事務仕事を任されている杉本さん。杉本さんのもとに資料が届くと、ミスがないかチェックするだけでなく、社長や会長がスムーズに仕事ができるように工夫している。また、「自分はドライバーと会社の懸け橋。家庭で言えば母親のような役割」と笑顔で話し、「今では足音や車両の音で誰か帰ってきたか分かる」と、日頃から周りを見ながら仕事をしている。
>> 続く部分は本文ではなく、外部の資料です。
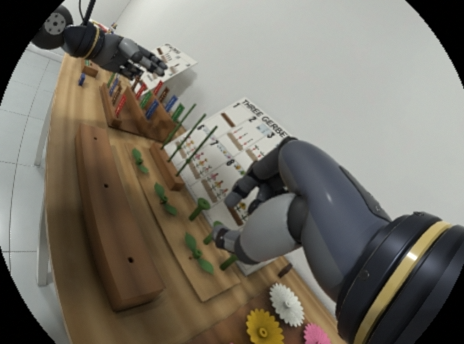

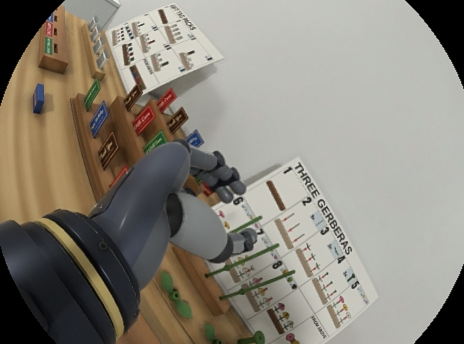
その観察力は鋭い。ドライバーとコミュニケーションを図る際、顔の表情など、ちょっとした変化も見逃さず、体調などを把握しているという。それを会長や社長に伝え、配車を組む際に役立てている。「ドライバーは仕事上、どうしても無理をしてしまうことが多い。コミュニケーションを取る中で、それを伝える役目だと思っている」と説明する。

杉本さんは同社に夫婦で勤めているため、メリハリをつけて働くようにしているという。「夫婦ということで、ドライバーやほかの従業員に気を遣われて社内の雰囲気を悪くしたくない。仕事着を着た瞬間にスイッチを入れ、切り替えている」と仕事と家庭に境界線をはっきりさせ、仕事に取り組んでいる。

会長から教わったことを現社長に伝えていきたいと考えているとも。「社長が変わり、少しでもいい方向に会社が行くように協力していきたい。縁あって勤めている会社の役に立ちたい」と話してくれた。

中須賀基幸社長は「事務所を空けられるのも杉本さんがいてくれるから。ドライバーのことも一人ひとり理解してくれているので、少しの変化でも、すぐに伝えてくれるため助かっている。これからも頑張ってほしい」と今後も頼りになる存在と期待を寄せている。